Planes, Car Repair Shops, and Dentists

One principle of innovation is to borrow and adapt ideas from outside one’s profession.  “Addiction and the Stages of Healing” is a set of ideas I have developed, written and presented elsewhere.  Portions of that work will likely be posted here from time to time.  One central notion of that topic is below in the form of “Planes, Car Repair Shops, and Dentists”.

Planes:  Why study survivors instead of those that drop out, no-show, or pass away?

Car Repair Shops:  What if we had something similar to the kind of knowledge that allows for routine maintenance and preventative care of automobiles, and the service structures to go with it (no appointment necessary, expert technician, short appointments, known service intervals, etc.)?

Dentists:  What if we had the competency and skill analogous to dentists: health across the lifespan, preventative care, problems from tiny to life-threatening, and held all available routine clinical methods?

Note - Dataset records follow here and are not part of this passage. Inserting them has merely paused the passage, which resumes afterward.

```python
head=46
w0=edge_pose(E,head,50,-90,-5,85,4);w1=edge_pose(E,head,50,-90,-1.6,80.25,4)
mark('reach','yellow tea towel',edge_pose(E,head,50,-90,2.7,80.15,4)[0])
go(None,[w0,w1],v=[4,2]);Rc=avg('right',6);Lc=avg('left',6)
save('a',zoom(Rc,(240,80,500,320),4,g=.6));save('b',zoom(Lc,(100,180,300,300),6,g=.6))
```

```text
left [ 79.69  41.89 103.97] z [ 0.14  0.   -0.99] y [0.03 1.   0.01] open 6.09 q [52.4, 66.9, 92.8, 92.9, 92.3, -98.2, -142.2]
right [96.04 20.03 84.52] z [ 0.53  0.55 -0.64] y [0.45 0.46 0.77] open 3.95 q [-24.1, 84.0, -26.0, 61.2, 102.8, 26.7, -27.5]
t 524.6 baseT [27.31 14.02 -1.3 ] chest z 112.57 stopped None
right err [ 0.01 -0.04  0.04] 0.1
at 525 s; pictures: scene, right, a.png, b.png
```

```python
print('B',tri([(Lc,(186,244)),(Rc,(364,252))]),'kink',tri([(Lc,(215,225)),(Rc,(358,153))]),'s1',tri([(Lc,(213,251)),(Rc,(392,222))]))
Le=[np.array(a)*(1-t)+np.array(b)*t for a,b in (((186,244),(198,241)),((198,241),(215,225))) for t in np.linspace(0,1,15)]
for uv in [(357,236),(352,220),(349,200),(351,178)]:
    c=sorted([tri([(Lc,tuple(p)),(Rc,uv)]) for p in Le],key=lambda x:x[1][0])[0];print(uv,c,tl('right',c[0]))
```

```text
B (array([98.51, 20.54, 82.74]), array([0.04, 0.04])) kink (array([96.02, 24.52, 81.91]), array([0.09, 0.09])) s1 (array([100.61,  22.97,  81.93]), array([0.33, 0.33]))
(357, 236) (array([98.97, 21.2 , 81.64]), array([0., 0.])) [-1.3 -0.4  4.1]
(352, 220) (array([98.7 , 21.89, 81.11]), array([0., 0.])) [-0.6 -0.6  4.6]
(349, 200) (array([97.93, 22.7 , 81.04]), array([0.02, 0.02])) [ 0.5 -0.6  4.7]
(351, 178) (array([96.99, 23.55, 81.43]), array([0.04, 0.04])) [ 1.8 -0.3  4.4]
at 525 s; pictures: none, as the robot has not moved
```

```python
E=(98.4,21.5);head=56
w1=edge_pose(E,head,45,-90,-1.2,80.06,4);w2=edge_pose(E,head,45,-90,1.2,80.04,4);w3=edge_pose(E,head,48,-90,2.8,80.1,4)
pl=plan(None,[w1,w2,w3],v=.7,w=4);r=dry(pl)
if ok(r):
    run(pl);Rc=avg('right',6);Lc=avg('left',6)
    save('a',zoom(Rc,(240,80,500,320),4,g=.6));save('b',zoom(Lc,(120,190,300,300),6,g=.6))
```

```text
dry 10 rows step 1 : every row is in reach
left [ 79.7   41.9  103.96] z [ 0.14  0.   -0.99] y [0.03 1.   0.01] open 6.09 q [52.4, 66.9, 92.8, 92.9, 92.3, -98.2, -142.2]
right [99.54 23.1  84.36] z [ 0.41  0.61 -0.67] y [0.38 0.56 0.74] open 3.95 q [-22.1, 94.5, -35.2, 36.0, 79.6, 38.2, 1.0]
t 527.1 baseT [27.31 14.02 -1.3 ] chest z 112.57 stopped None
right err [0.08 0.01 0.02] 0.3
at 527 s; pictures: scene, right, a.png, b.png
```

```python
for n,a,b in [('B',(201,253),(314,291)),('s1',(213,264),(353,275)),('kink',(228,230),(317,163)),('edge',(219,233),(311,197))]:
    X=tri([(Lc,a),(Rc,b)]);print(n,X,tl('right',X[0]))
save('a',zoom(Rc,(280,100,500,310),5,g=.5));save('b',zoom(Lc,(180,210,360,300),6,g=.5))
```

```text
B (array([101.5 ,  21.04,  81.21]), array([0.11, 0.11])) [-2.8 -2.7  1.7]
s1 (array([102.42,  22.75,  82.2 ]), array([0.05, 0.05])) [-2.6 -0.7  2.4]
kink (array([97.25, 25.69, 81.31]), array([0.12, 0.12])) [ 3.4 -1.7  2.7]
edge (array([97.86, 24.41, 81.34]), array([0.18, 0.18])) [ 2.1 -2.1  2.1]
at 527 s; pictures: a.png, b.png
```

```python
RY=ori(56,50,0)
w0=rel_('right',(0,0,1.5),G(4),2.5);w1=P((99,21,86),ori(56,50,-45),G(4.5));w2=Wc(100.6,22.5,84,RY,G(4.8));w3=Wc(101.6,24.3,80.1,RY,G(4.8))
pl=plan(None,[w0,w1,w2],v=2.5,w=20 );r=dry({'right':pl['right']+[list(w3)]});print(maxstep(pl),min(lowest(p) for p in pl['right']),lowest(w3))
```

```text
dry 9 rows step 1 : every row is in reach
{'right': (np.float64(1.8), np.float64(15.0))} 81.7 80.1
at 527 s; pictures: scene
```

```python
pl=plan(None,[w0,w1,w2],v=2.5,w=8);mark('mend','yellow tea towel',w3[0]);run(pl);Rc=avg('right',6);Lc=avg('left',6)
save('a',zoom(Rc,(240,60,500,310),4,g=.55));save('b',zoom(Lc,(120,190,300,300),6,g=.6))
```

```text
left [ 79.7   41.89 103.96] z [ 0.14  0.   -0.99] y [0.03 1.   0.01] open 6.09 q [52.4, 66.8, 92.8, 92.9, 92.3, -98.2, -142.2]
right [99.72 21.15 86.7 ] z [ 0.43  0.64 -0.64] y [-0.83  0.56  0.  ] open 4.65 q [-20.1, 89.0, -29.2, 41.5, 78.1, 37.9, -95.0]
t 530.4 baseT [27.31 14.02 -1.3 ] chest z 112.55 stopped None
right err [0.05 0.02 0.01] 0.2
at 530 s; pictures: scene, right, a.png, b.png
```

Planes and Survivorship Bias

One long-known and well-established error in logic and method is known as “survivorship bias”. The classic example is of bombers returning to base during WWII. The challenge was deciding where to put a relatively small amount of armor on bombers, given weight limits. After studying the location of holes on returning planes, recommendations were made to place armor on the most common locations where holes were found. A statistician not related to the project questioned this logic and suggested the limited armor be placed where surviving planes had no holes (the surmised locations of holes on the planes that were not able to return).

A relatively recent revolution in addiction-related research was to begin to study recovery and have that inform treatment. That was an important change from earlier short-term studies of pre-post treatment outcomes.  This newer recovery orientation in research remains an important source of information. But I wish our field also had an equally concerted and ongoing effort at studying no-shows, drop-outs, and those that did not make it.

Car Repair Shops: “Expert Care for the Lifetime of the Vehicle”.

We care about our cars, and care for them across their lifespan. This care is not by accident. It is planned. The plan is manualized for the owner and the technician by aggregation of knowledge that results in: time frames and methods for easy routine maintenance and care, known service intervals for longer/more difficult (but predicted) needs, and information for the owner about how to detect problems and what to do about it.

We have service structures to go with the vehicle: no appointment necessary, quick work based on actually knowing, predictable results of care or its lack, and other service shops for worse problems – if they arise.

I wish we had very large numbers of SUD patients enrolled in a mega-data lifelong prospective study so we could: build the data set required, to develop the sufficient knowledge required, to build the service manual — so we could be effective while nimble, with newer service structures.

One reason for this wish is that now, after my third decade of professional clinical service in our field, I know far too many that exited this life suddenly, with apparent little warning, after years or decades of abstinence, while working on recovery.

Dentists and a Whole Model

From the outside it appears as if dentists take on the whole problem and the whole solution: oral health across the lifespan, preventative care, problems from tiny to life-threatening, and hold all available clinical methods. By contrast, our field holds various structural divisions: adult/minor, wellness/pathology, and prevention/treatment, among others.

(As for our available SUD technology and their related arrangements, it is now often forgotten that our field generally grew from the inside-out as a cottage industry of non-professional willing helpers. It seems to me we would be wise to retain the resulting specialization of services by various providers for the foreseeable future). But what if we started to shift our academic and clinical training models for the next generation toward a more wholistic competency that was focused across the lifespan? After all, being well is a life-long pursuit. And we can always retain specialty services for more complex and severe presentations for whom no routinely available care could suffice.

Planes, car repair shops, and dentists – these have been a sustained meditation for me.

More on “Addiction and the Stages of Healing” will follow as time and inclination permit.